Essaid Bellal nous explique que les side hustles peuvent avoir des conséquences directes sur la productivité des employés : « il est évident qu’une personne qui travaille la nuit sera moins productive le lendemain. Cela est mesurable, surtout dans les entreprises bien structurées. En revanche, beaucoup de ces effets passent inaperçus dans des entreprises moins organisées ». Selon l’expert, lorsqu’une entreprise bien organisée travaille au résultat, la baisse de productivité peut être rapidement visible. À contrario, dans les entreprises où seule la présence prime, cela peut passer inaperçu.

Certaines entreprises, notamment dans le secteur technologique et les start-ups, adoptent une approche plus flexible et inclusive vis-à-vis des side hustles. Elles estiment qu’un salarié épanoui dans ses projets personnels est plus engagé et productif dans son travail principal. D’autres, en revanche, voient cette tendance d’un mauvais œil, craignant que les side hustles ne détournent l’attention de leur job actuel.

Pis encore lorsqu’il s’agit de métiers de la santé où l’attention accrue doit rester stable tout au long de la journée, ou de la nuit. « Mon salaire d’infirmière est à peine suffisant pour couvrir mes dépenses. J’ai commencé à vendre des produits de beauté sur Instagram pour gagner un peu plus. Cela m’aide à payer mes factures, mais cela me prend beaucoup de temps, surtout après une journée de travail déjà longue », explique une infirmière d’un CHU, sous couvert d’anonymat.

Que dit la loi ?

Le travail en freelance peut être contrer par un employeur, dans le cas où celui-ci n’a pas donné l’autorisation écrite, dans le contrat de travail. Ça, c’est dit. Plusieurs textes de loi permettent d’encadrer ce type d’activité. Le Code du travail marocain mentionne l’existence de freelance et sa non-légalité. « Sur le plan juridique, cela dépend du contrat de travail. De plus en plus d’entreprises incluent des clauses spécifiques interdisant à leurs employés d’exercer une autre activité professionnelle, mais ce n’est pas encore généralisé. Si le job secondaire ne nuit pas au travail principal et ne concerne pas un concurrent direct, il est souvent difficile pour l’employeur d’intervenir. Dans le cas où l’activité a un impact négatif, l’employeur peut demander à l’employé d’arrêter, mais sans le licencier directement », nous explique Bellal. En d’autres termes, un employé de bureau travaillant dans une société de marketing ne pourrait pas lancer sa propre agence de communication sans en informer son employeur.

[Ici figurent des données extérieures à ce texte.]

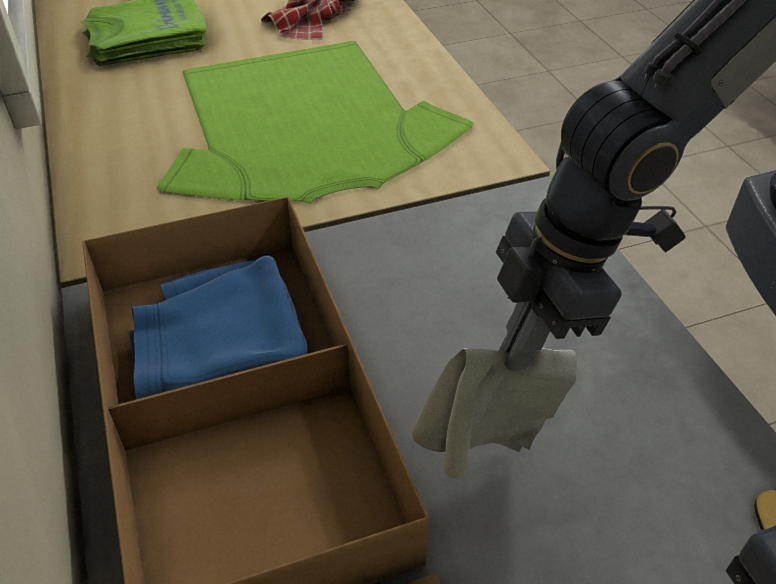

Un second job légal? DR : Blog Autoentrepreneur marocain

Un second job légal? DR : Blog Autoentrepreneur marocain

Le spécialiste nous informe que si un salarié est licencié pour avoir eu un emploi freelance sans que cela nuise à son activité principale, il peut tout à fait porter l’affaire en justice et avoir gain de cause, surtout si aucune clause ne stipulait l’interdiction de cumuler les emplois. Le déséquilibre entre les parties est souvent pris en compte en cas de litige.

Enfin, pour éviter que les employés ne cherchent un second job, les RH peuvent mettre en place des stratégies qui profitent à la fois à l’employeur et à l’employé. Cela passe notamment par des contrats de travail équilibrés, évitant des clauses trop contraignantes pour l’employé. Bien que l’employé puisse refuser de signer un contrat trop favorable à l’employeur, ce rapport de force se traduit souvent en faveur de l’entreprise. Si le contrat est jugé déséquilibré, l’employé peut néanmoins espérer un résultat positif en justice, même après l’avoir signé.

Malgré une légalisation du statut d’auto entrepreneur, beaucoup continuent d’exercer de manière informelle, sans déclarer leurs revenus ni cotiser à la sécurité sociale, ce qui peut poser des problèmes à long terme, notamment en matière de retraite et de protection sociale. Pour cause, la clause stipulant qu’on ne peut facturer plus de 80.000 dirhams par client, soit un peu plus de 6.500 dirhams par mois démotive plusieurs freelances ayant pris l’habitude d’arrondir les fins de mois avec le même client.

Donc, malgré un espoir de liberté financière, avec un second job, la plupart se retrouve dans un engrenage sans fin de travail, avec un déséquilibre clair entre vie personnelle et professionnelle. Ce sont souvent ces profils, nommés cerveaux, qui émettent le besoin de partir exercer outre-mer.